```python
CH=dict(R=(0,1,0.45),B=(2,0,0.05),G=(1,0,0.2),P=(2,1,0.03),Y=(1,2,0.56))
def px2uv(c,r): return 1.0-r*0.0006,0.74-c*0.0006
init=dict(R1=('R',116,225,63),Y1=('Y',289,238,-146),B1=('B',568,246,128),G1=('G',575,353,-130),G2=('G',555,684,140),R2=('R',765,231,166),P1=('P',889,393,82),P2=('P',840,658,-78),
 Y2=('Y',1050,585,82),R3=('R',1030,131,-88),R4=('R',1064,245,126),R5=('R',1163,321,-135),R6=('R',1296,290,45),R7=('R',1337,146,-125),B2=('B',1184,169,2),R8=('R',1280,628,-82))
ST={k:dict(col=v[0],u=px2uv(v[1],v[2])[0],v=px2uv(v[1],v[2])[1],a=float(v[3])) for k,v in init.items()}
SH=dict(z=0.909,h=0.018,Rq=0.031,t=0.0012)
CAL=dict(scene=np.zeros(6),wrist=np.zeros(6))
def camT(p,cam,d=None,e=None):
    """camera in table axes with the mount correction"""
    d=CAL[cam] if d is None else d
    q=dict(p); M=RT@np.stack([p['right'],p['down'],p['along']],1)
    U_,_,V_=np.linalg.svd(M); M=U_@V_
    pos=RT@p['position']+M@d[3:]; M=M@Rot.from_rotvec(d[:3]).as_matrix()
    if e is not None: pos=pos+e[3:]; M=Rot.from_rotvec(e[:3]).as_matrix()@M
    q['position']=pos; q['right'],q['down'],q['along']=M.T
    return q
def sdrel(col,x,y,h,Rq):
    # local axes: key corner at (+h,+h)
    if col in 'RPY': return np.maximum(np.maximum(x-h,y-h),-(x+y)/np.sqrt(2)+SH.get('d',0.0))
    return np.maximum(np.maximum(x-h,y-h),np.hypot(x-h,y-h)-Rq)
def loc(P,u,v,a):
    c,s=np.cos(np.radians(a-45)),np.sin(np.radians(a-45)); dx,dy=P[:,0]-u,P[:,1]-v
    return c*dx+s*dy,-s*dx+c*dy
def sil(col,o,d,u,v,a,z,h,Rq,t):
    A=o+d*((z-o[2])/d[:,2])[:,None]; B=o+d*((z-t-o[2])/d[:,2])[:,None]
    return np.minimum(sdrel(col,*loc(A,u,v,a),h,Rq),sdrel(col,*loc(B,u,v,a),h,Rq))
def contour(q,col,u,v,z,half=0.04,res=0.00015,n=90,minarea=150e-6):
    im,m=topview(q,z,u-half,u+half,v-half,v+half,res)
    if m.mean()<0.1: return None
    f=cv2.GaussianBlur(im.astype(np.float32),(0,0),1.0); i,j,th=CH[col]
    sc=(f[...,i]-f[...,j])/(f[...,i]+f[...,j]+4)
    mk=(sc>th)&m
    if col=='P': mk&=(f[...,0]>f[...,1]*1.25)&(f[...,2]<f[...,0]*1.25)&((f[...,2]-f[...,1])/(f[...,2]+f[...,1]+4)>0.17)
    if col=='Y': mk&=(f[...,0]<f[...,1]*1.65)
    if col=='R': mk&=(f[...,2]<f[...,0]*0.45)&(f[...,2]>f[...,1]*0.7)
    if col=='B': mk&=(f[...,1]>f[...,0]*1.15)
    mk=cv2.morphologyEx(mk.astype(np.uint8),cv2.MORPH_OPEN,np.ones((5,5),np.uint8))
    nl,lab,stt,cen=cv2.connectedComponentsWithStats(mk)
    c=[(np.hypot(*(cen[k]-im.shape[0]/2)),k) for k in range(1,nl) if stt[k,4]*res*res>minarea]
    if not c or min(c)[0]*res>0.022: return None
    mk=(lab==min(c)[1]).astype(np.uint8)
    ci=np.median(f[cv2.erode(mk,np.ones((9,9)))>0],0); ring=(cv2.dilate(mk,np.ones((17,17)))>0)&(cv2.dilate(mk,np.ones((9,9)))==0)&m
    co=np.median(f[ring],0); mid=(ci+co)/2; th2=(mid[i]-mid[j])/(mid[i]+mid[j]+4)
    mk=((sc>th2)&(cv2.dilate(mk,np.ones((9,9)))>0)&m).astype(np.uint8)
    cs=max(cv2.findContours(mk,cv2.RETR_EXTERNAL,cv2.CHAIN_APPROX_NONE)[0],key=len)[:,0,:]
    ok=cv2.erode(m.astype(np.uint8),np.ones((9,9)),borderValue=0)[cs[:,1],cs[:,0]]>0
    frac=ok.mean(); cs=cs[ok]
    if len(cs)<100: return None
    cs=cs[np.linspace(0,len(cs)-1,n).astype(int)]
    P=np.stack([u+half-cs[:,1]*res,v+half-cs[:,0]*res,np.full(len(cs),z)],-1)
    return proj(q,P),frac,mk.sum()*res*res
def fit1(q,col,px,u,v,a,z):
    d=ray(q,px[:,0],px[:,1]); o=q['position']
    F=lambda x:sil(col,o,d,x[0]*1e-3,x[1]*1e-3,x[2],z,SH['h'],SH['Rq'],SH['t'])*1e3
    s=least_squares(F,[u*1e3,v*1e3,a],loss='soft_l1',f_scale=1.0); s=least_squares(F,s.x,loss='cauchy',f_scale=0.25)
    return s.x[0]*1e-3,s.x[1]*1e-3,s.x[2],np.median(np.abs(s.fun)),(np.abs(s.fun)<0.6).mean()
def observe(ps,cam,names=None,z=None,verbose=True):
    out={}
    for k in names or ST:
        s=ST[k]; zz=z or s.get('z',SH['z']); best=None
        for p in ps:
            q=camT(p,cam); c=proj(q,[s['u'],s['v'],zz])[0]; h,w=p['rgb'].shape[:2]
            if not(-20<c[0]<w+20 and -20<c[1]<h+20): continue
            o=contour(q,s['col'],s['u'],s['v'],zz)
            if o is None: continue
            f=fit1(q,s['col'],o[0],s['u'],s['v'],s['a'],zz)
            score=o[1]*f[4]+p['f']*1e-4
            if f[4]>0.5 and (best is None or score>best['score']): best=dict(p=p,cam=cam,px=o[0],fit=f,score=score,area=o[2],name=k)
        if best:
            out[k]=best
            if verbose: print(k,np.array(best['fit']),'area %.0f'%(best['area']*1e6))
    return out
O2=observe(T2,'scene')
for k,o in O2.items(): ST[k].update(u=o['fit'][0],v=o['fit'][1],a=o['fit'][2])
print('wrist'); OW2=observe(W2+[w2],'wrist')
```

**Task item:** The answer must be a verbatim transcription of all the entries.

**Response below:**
```python
CH=dict(R=(0,1,0.45),B=(2,0,0.05),G=(1,0,0.2),P=(2,1,0.03),Y=(1,2,0.56))
def px2uv(c,r): return 1.0-r*0.0006,0.74-c*0.0006
init=dict(R1=('R',116,225,63),Y1=('Y',289,238,-146),B1=('B',568,246,128),G1=('G',575,353,-130),G2=('G',555,684,140),R2=('R',765,231,166),P1=('P',889,393,82),P2=('P',840,658,-78),
 Y2=('Y',1050,585,82),R3=('R',1030,131,-88),R4=('R',1064,245,126),R5=('R',1163,321,-135),R6=('R',1296,290,45),R7=('R',1337,146,-125),B2=('B',1184,169,2),R8=('R',1280,628,-82))
ST={k:dict(col=v[0],u=px2uv(v[1],v[2])[0],v=px2uv(v[1],v[2])[1],a=float(v[3])) for k,v in init.items()}
SH=dict(z=0.909,h=0.018,Rq=0.031,t=0.0012)
CAL=dict(scene=np.zeros(6),wrist=np.zeros(6))
def camT(p,cam,d=None,e=None):
    """camera in table axes with the mount correction"""
    d=CAL[cam] if d is None else d
    q=dict(p); M=RT@np.stack([p['right'],p['down'],p['along']],1)
    U_,_,V_=np.linalg.svd(M); M=U_@V_
    pos=RT@p['position']+M@d[3:]; M=M@Rot.from_rotvec(d[:3]).as_matrix()
    if e is not None: pos=pos+e[3:]; M=Rot.from_rotvec(e[:3]).as_matrix()@M
    q['position']=pos; q['right'],q['down'],q['along']=M.T
    return q
def sdrel(col,x,y,h,Rq):
    # local axes: key corner at (+h,+h)
    if col in 'RPY': return np.maximum(np.maximum(x-h,y-h),-(x+y)/np.sqrt(2)+SH.get('d',0.0))
    return np.maximum(np.maximum(x-h,y-h),np.hypot(x-h,y-h)-Rq)
def loc(P,u,v,a):
    c,s=np.cos(np.radians(a-45)),np.sin(np.radians(a-45)); dx,dy=P[:,0]-u,P[:,1]-v
    return c*dx+s*dy,-s*dx+c*dy
def sil(col,o,d,u,v,a,z,h,Rq,t):
    A=o+d*((z-o[2])/d[:,2])[:,None]; B=o+d*((z-t-o[2])/d[:,2])[:,None]
    return np.minimum(sdrel(col,*loc(A,u,v,a),h,Rq),sdrel(col,*loc(B,u,v,a),h,Rq))
def contour(q,col,u,v,z,half=0.04,res=0.00015,n=90,minarea=150e-6):
    im,m=topview(q,z,u-half,u+half,v-half,v+half,res)
    if m.mean()<0.1: return None
    f=cv2.GaussianBlur(im.astype(np.float32),(0,0),1.0); i,j,th=CH[col]
    sc=(f[...,i]-f[...,j])/(f[...,i]+f[...,j]+4)
    mk=(sc>th)&m
    if col=='P': mk&=(f[...,0]>f[...,1]*1.25)&(f[...,2]<f[...,0]*1.25)&((f[...,2]-f[...,1])/(f[...,2]+f[...,1]+4)>0.17)
    if col=='Y': mk&=(f[...,0]<f[...,1]*1.65)
    if col=='R': mk&=(f[...,2]<f[...,0]*0.45)&(f[...,2]>f[...,1]*0.7)
    if col=='B': mk&=(f[...,1]>f[...,0]*1.15)
    mk=cv2.morphologyEx(mk.astype(np.uint8),cv2.MORPH_OPEN,np.ones((5,5),np.uint8))
    nl,lab,stt,cen=cv2.connectedComponentsWithStats(mk)
    c=[(np.hypot(*(cen[k]-im.shape[0]/2)),k) for k in range(1,nl) if stt[k,4]*res*res>minarea]
    if not c or min(c)[0]*res>0.022: return None
    mk=(lab==min(c)[1]).astype(np.uint8)
    ci=np.median(f[cv2.erode(mk,np.ones((9,9)))>0],0); ring=(cv2.dilate(mk,np.ones((17,17)))>0)&(cv2.dilate(mk,np.ones((9,9)))==0)&m
    co=np.median(f[ring],0); mid=(ci+co)/2; th2=(mid[i]-mid[j])/(mid[i]+mid[j]+4)
    mk=((sc>th2)&(cv2.dilate(mk,np.ones((9,9)))>0)&m).astype(np.uint8)
    cs=max(cv2.findContours(mk,cv2.RETR_EXTERNAL,cv2.CHAIN_APPROX_NONE)[0],key=len)[:,0,:]
    ok=cv2.erode(m.astype(np.uint8),np.ones((9,9)),borderValue=0)[cs[:,1],cs[:,0]]>0
    frac=ok.mean(); cs=cs[ok]
    if len(cs)<100: return None
    cs=cs[np.linspace(0,len(cs)-1,n).astype(int)]
    P=np.stack([u+half-cs[:,1]*res,v+half-cs[:,0]*res,np.full(len(cs),z)],-1)
    return proj(q,P),frac,mk.sum()*res*res
def fit1(q,col,px,u,v,a,z):
    d=ray(q,px[:,0],px[:,1]); o=q['position']
    F=lambda x:sil(col,o,d,x[0]*1e-3,x[1]*1e-3,x[2],z,SH['h'],SH['Rq'],SH['t'])*1e3
    s=least_squares(F,[u*1e3,v*1e3,a],loss='soft_l1',f_scale=1.0); s=least_squares(F,s.x,loss='cauchy',f_scale=0.25)
    return s.x[0]*1e-3,s.x[1]*1e-3,s.x[2],np.median(np.abs(s.fun)),(np.abs(s.fun)<0.6).mean()
def observe(ps,cam,names=None,z=None,verbose=True):
    out={}
    for k in names or ST:
        s=ST[k]; zz=z or s.get('z',SH['z']); best=None
        for p in ps:
            q=camT(p,cam); c=proj(q,[s['u'],s['v'],zz])[0]; h,w=p['rgb'].shape[:2]
            if not(-20<c[0]<w+20 and -20<c[1]<h+20): continue
            o=contour(q,s['col'],s['u'],s['v'],zz)
            if o is None: continue
            f=fit1(q,s['col'],o[0],s['u'],s['v'],s['a'],zz)
            score=o[1]*f[4]+p['f']*1e-4
            if f[4]>0.5 and (best is None or score>best['score']): best=dict(p=p,cam=cam,px=o[0],fit=f,score=score,area=o[2],name=k)
        if best:
            out[k]=best
            if verbose: print(k,np.array(best['fit']),'area %.0f'%(best['area']*1e6))
    return out
O2=observe(T2,'scene')
for k,o in O2.items(): ST[k].update(u=o['fit'][0],v=o['fit'][1],a=o['fit'][2])
print('wrist'); OW2=observe(W2+[w2],'wrist')
```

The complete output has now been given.